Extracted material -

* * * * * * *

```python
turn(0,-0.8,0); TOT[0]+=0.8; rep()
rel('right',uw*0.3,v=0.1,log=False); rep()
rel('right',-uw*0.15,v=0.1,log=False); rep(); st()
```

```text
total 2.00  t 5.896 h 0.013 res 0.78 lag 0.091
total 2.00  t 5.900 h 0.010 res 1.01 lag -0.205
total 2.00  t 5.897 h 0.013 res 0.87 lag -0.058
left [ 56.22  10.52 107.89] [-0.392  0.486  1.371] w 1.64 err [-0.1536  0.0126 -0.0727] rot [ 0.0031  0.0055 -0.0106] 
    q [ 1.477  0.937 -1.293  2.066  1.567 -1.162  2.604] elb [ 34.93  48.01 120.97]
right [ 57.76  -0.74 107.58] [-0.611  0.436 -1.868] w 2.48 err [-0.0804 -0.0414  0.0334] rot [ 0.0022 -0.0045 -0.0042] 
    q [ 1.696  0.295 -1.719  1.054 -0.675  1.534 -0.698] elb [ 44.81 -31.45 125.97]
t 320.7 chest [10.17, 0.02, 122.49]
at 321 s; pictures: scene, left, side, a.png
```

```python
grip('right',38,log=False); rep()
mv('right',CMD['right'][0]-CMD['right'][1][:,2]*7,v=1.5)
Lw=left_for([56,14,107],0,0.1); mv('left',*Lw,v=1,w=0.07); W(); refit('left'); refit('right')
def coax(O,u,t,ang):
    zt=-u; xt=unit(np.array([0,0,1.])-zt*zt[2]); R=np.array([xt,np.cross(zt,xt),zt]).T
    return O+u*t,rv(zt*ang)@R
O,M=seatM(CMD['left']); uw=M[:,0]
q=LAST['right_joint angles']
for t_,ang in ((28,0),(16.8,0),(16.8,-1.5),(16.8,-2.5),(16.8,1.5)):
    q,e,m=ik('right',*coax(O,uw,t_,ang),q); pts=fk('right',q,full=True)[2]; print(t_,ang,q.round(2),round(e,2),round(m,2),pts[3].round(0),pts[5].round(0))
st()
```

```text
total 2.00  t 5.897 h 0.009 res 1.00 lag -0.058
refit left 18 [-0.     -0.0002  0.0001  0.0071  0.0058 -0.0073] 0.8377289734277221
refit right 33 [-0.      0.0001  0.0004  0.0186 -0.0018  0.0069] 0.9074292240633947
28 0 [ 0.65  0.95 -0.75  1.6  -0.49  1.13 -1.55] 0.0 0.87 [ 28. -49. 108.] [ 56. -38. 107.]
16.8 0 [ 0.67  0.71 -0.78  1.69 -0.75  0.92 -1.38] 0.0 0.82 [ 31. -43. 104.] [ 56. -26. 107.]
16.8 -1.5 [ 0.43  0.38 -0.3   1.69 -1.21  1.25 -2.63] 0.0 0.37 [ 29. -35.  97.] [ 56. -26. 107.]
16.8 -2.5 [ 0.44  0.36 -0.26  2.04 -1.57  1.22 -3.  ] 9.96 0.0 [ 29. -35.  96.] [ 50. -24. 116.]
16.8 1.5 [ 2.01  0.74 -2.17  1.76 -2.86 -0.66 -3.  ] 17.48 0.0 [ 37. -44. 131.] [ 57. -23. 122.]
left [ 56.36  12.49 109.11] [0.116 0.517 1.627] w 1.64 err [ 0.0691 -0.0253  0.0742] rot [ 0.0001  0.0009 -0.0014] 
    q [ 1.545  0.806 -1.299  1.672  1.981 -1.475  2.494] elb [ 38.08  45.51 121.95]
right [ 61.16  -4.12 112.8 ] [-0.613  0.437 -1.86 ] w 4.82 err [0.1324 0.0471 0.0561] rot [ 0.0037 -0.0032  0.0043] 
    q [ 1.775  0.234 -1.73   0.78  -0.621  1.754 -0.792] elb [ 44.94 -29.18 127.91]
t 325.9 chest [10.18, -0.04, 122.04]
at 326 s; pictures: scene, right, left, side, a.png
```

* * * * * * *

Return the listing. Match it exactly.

```python
turn(0,-0.8,0); TOT[0]+=0.8; rep()
rel('right',uw*0.3,v=0.1,log=False); rep()
rel('right',-uw*0.15,v=0.1,log=False); rep(); st()
```

```text
total 2.00  t 5.896 h 0.013 res 0.78 lag 0.091
total 2.00  t 5.900 h 0.010 res 1.01 lag -0.205
total 2.00  t 5.897 h 0.013 res 0.87 lag -0.058
left [ 56.22  10.52 107.89] [-0.392  0.486  1.371] w 1.64 err [-0.1536  0.0126 -0.0727] rot [ 0.0031  0.0055 -0.0106] 
    q [ 1.477  0.937 -1.293  2.066  1.567 -1.162  2.604] elb [ 34.93  48.01 120.97]
right [ 57.76  -0.74 107.58] [-0.611  0.436 -1.868] w 2.48 err [-0.0804 -0.0414  0.0334] rot [ 0.0022 -0.0045 -0.0042] 
    q [ 1.696  0.295 -1.719  1.054 -0.675  1.534 -0.698] elb [ 44.81 -31.45 125.97]
t 320.7 chest [10.17, 0.02, 122.49]
at 321 s; pictures: scene, left, side, a.png
```

```python
grip('right',38,log=False); rep()
mv('right',CMD['right'][0]-CMD['right'][1][:,2]*7,v=1.5)
Lw=left_for([56,14,107],0,0.1); mv('left',*Lw,v=1,w=0.07); W(); refit('left'); refit('right')
def coax(O,u,t,ang):
    zt=-u; xt=unit(np.array([0,0,1.])-zt*zt[2]); R=np.array([xt,np.cross(zt,xt),zt]).T
    return O+u*t,rv(zt*ang)@R
O,M=seatM(CMD['left']); uw=M[:,0]
q=LAST['right_joint angles']
for t_,ang in ((28,0),(16.8,0),(16.8,-1.5),(16.8,-2.5),(16.8,1.5)):
    q,e,m=ik('right',*coax(O,uw,t_,ang),q); pts=fk('right',q,full=True)[2]; print(t_,ang,q.round(2),round(e,2),round(m,2),pts[3].round(0),pts[5].round(0))
st()
```

```text
total 2.00  t 5.897 h 0.009 res 1.00 lag -0.058
refit left 18 [-0.     -0.0002  0.0001  0.0071  0.0058 -0.0073] 0.8377289734277221
refit right 33 [-0.      0.0001  0.0004  0.0186 -0.0018  0.0069] 0.9074292240633947
28 0 [ 0.65  0.95 -0.75  1.6  -0.49  1.13 -1.55] 0.0 0.87 [ 28. -49. 108.] [ 56. -38. 107.]
16.8 0 [ 0.67  0.71 -0.78  1.69 -0.75  0.92 -1.38] 0.0 0.82 [ 31. -43. 104.] [ 56. -26. 107.]
16.8 -1.5 [ 0.43  0.38 -0.3   1.69 -1.21  1.25 -2.63] 0.0 0.37 [ 29. -35.  97.] [ 56. -26. 107.]
16.8 -2.5 [ 0.44  0.36 -0.26  2.04 -1.57  1.22 -3.  ] 9.96 0.0 [ 29. -35.  96.] [ 50. -24. 116.]
16.8 1.5 [ 2.01  0.74 -2.17  1.76 -2.86 -0.66 -3.  ] 17.48 0.0 [ 37. -44. 131.] [ 57. -23. 122.]
left [ 56.36  12.49 109.11] [0.116 0.517 1.627] w 1.64 err [ 0.0691 -0.0253  0.0742] rot [ 0.0001  0.0009 -0.0014] 
    q [ 1.545  0.806 -1.299  1.672  1.981 -1.475  2.494] elb [ 38.08  45.51 121.95]
right [ 61.16  -4.12 112.8 ] [-0.613  0.437 -1.86 ] w 4.82 err [0.1324 0.0471 0.0561] rot [ 0.0037 -0.0032  0.0043] 
    q [ 1.775  0.234 -1.73   0.78  -0.621  1.754 -0.792] elb [ 44.94 -29.18 127.91]
t 325.9 chest [10.18, -0.04, 122.04]
at 326 s; pictures: scene, right, left, side, a.png
```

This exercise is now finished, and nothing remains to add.